Publié le 21 Déc 2018
Caravage à Rome, amis et ennemis L'Homme Nouveau

Dix peintures de Caravage dont sept jamais montrées en France, confrontées aux œuvres de ses collègues, élèves ou rivaux, sont exposées au Musée Jacquemart André. 

En entrant dans la première salle de l’exposition, le regard du visiteur s’arrête immédiatement sur un grand tableau d’un réalisme saisissant : Judith décapitant Holopherne (1598). Judith vient de trancher la tête du chef militaire. Elle semble dégoûtée, le sang se répand ; la servante, au visage usé et repoussant, attend un sac à la main. Holopherne, la bouche ouverte, la main rétractée sur le drap blanc, ne crie plus mais reste très impressionnant. La scène vient de se passer, c’est une sorte d’image instantanée qui rend l’œuvre d’autant plus violente. Juste à côté, la même scène peinte par un autre artiste ne dégage pas autant d’intensité. 

Dans les salles suivantes les sujets, toujours traités avec une grande volonté de véracité, sont plus paisibles. Il y a le thème de la musique et de la nature morte où se déploie le magnifique talent de Caravage avec Le joueur de Luth (1595-1596) [toile récemment restaurée, conservée à Saint-Pétersbourg] : les instruments de musique, la partition, le bouquet, les fruits, et le jeune musicien aux mains si délicates montrent sa grande dextérité.

Et plus loin, les peintures aux thèmes religieux où Caravage excelle avec beaucoup de nouveauté. Il n’y a plus d’idéalisation mais des scènes qui semblent sortir du quotidien. Ainsi, le splendide Souper à Emmaüs (1605-1606) dont la composition simplifiée présente des personnages modestes, surpris par la bénédiction du Christ.
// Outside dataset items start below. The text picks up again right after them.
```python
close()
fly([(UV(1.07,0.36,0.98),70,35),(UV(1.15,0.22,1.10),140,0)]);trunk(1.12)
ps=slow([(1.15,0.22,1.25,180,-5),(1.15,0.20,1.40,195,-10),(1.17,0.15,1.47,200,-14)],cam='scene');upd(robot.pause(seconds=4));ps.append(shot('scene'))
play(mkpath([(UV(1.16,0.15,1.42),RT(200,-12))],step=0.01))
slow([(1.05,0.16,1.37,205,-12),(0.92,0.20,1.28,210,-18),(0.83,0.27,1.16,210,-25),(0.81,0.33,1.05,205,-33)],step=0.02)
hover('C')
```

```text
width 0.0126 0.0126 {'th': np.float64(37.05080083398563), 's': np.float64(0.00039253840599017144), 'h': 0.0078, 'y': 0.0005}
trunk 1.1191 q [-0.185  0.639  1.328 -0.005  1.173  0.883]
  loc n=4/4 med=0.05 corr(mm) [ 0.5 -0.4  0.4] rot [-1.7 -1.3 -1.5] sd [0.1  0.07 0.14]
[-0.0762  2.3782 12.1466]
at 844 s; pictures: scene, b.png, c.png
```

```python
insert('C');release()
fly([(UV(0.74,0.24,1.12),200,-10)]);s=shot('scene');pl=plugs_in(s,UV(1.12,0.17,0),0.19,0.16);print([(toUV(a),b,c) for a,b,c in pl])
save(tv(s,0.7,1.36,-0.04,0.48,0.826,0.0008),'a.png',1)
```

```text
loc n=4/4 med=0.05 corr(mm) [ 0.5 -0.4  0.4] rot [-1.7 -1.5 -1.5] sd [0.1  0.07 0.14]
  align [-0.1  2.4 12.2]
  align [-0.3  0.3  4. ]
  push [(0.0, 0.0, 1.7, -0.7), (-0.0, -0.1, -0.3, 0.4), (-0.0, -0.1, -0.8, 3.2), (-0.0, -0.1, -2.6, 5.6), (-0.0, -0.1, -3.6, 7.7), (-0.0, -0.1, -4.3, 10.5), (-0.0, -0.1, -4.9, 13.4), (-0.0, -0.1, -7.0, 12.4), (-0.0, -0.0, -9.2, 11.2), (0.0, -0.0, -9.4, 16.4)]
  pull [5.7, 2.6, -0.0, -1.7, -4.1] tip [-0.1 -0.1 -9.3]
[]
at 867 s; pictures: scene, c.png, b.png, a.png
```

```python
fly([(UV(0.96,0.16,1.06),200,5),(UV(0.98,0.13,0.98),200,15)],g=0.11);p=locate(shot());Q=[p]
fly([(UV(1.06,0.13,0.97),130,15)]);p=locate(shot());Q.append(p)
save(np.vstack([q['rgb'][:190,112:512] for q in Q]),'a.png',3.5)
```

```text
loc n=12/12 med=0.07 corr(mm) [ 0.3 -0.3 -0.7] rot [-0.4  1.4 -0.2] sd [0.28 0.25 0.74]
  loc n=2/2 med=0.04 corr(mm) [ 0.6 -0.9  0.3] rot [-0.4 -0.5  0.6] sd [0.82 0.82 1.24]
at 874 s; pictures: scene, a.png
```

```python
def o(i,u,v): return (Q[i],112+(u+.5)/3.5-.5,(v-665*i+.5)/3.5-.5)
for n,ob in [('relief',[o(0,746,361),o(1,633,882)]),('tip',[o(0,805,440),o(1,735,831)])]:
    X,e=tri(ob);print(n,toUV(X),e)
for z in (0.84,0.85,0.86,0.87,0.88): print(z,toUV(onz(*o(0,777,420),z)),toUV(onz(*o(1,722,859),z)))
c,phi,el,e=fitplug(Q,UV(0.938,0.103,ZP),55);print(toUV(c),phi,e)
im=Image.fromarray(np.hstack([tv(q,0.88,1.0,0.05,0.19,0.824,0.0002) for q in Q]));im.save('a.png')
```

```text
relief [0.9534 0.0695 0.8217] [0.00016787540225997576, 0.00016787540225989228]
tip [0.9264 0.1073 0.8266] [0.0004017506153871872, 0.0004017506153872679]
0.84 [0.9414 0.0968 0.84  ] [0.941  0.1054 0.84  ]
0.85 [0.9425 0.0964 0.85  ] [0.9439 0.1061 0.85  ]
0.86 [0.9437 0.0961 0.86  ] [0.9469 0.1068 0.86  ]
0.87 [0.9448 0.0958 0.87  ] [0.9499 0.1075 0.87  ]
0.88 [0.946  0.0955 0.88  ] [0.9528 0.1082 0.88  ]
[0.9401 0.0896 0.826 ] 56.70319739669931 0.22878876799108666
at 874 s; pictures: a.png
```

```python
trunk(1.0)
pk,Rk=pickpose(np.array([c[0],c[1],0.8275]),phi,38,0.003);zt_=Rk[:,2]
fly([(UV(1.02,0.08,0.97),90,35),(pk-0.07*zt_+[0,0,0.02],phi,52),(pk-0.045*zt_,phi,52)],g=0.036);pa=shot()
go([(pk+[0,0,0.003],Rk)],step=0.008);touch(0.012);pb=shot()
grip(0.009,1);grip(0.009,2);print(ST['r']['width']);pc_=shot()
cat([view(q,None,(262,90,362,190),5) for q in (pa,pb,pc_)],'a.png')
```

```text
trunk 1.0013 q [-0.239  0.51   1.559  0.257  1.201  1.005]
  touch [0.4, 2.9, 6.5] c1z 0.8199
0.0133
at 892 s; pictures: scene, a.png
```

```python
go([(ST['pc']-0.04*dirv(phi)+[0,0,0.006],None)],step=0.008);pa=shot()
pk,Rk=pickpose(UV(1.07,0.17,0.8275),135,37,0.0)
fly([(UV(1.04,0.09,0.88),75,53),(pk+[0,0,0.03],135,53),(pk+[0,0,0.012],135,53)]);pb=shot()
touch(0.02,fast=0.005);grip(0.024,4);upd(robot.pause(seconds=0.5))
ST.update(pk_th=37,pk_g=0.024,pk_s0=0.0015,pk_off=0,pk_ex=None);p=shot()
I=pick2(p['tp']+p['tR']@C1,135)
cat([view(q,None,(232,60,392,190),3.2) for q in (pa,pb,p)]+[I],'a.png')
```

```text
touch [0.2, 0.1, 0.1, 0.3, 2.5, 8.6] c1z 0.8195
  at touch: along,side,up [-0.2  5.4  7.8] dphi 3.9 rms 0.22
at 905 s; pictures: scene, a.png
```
Le fond sombre du tableau, la palette réduite utilisée pour les personnages et surtout l’éclairage singulier qui les met en valeur, donnent à cet instant une dimension mystique. En contemplant ce tableau, on ne peut s’empêcher de penser à la même scène peinte par Rembrandt quelques années plus tard.

Michelangelo Merisi dit Caravage, serait né à Milan en 1571, ville que ses parents auraient quitté pour le petit bourg de Caravaggio à la suite d’une épidémie de peste. Il a travaillé dans différents ateliers puis est allé à Rome où il se fait connaître. Tout en fréquentant les grands de ce monde, il reste très proche des milieux pauvres où il choisit ses modèles. Il est connu aussi pour son tempérament sanguin et colérique. Souvent en procès, il tue dans une rixe une de ses connaissances, Ranuccio Tomassoni, à Rome. Il fuit alors la ville et est condamné à mort par contumace. Il se réfugie à Naples, puis à Malte où il est de nouveau emprisonné mais réussi à s’enfuir jusqu’à la Sicile. Il espère revenir à Rome et obtenir le pardon du pape mais il meurt en 1610, sur le chemin du retour. Sa vie affective semble aussi tourmentée. Comme il a peint de jeunes garçons, on a supposé qu’il avait un penchant pour eux, mais un des commissaires de l’exposition suggère que ce sont plutôt ses commanditaires. Il aimait les femmes… et avait, semble-t-il, une certaine foi. Ses œuvres religieuses, très originales pour son temps mais toujours respectueuses, montrent souvent la lumière au milieu des ténèbres. Il a apporté à la peinture un éclairage particulier appelé le caravagisme qui influence les peintres de son temps mais aussi ceux qui lui succèdent (Georges de La Tour, Rembrandt…).

À ne pas manquer !

Jusqu’au 28 janvier 2019. Musée Jacquemart-André, 158, boulevard Haussmann, 75008 Paris. Ouvert tous les jours de 10h à 18h. Nocturne le lundi jusqu’à 20h30 en période d’exposition.